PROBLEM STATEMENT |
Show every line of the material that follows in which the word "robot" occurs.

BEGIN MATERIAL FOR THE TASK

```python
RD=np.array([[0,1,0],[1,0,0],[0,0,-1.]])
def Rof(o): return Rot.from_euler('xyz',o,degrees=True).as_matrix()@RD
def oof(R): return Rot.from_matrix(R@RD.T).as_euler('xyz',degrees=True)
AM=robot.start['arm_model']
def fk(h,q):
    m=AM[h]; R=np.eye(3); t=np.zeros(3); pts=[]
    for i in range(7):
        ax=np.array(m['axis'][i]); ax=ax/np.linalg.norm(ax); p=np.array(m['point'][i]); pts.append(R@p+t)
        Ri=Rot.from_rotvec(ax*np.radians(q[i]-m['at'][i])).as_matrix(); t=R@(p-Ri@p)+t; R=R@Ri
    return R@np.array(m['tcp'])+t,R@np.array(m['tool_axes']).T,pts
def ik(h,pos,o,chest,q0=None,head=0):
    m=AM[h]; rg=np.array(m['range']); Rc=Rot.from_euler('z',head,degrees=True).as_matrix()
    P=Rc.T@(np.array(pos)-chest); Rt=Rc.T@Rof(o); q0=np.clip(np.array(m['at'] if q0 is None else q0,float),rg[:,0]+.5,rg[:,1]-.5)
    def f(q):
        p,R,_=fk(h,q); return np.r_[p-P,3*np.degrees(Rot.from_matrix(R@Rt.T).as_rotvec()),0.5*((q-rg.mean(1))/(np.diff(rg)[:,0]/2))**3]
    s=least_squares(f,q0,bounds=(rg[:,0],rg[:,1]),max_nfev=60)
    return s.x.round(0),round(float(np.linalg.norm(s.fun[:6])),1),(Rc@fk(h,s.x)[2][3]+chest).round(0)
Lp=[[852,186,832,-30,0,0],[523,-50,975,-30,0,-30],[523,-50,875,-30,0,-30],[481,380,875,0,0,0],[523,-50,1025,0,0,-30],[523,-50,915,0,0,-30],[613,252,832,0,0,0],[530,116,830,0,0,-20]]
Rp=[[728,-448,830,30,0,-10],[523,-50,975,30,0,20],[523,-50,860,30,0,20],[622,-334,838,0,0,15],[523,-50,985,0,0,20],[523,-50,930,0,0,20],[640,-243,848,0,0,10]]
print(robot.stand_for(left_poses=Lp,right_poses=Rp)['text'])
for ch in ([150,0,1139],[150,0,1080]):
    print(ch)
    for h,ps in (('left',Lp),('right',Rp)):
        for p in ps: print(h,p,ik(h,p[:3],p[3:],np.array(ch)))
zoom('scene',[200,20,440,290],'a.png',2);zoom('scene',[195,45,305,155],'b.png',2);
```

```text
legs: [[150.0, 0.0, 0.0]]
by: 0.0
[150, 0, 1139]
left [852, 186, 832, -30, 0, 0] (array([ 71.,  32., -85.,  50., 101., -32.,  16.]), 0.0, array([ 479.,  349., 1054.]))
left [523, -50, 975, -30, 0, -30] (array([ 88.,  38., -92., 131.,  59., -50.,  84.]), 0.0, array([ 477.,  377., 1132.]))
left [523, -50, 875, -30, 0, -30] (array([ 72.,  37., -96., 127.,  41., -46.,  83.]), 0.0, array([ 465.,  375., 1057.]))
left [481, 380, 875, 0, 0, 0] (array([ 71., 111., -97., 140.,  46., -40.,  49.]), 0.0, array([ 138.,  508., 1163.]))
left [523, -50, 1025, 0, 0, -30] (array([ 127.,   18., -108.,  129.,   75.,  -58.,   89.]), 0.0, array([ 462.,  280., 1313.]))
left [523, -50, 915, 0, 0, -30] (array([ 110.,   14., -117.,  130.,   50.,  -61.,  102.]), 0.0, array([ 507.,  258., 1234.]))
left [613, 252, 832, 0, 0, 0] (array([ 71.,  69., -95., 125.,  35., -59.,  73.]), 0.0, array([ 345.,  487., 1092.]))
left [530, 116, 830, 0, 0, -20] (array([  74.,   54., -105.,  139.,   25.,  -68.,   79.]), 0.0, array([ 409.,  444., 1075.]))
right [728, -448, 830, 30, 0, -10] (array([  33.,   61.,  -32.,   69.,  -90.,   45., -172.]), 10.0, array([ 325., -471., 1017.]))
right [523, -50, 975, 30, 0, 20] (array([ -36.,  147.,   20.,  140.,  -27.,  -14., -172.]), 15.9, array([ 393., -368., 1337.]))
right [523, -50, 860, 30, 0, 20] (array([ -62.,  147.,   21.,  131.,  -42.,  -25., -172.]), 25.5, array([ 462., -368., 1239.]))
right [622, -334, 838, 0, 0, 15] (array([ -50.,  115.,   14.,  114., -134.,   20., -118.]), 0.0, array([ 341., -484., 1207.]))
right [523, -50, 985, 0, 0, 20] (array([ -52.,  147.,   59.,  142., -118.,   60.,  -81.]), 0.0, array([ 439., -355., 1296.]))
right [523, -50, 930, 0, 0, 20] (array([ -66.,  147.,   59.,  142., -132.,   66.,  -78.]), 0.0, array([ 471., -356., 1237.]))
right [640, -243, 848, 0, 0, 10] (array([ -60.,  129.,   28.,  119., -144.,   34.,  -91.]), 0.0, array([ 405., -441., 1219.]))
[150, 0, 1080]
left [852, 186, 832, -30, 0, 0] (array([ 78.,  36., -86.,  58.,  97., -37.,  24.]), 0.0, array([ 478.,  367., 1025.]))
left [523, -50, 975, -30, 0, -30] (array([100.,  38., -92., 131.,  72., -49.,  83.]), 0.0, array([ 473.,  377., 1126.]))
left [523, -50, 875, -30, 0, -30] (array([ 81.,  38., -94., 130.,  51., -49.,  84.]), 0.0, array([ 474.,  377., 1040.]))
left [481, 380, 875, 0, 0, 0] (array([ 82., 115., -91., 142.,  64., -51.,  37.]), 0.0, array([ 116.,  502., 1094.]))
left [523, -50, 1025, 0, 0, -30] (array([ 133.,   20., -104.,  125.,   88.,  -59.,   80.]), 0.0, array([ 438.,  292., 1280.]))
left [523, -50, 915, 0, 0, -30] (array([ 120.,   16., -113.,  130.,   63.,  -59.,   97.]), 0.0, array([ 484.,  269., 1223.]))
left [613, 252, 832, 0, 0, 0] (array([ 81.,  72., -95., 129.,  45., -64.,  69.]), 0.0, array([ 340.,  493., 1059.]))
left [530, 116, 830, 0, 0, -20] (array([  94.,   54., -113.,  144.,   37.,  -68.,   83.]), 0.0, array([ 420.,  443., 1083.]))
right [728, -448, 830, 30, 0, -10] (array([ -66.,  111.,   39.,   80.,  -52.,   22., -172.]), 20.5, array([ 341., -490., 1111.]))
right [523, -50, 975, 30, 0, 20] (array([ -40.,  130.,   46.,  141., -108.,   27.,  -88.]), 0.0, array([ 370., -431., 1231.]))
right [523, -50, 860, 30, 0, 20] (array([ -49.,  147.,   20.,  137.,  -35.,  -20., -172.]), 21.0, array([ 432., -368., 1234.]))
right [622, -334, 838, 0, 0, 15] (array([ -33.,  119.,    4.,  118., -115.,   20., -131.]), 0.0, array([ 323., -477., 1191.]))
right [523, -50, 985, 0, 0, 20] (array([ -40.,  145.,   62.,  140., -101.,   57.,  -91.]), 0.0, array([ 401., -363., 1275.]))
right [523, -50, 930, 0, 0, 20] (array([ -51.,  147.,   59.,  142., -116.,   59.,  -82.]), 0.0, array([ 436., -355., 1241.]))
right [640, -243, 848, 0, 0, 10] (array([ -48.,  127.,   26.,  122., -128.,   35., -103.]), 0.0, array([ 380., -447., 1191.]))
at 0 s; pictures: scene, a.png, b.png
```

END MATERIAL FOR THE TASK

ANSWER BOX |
AM=robot.start['arm_model']
print(robot.stand_for(left_poses=Lp,right_poses=Rp)['text'])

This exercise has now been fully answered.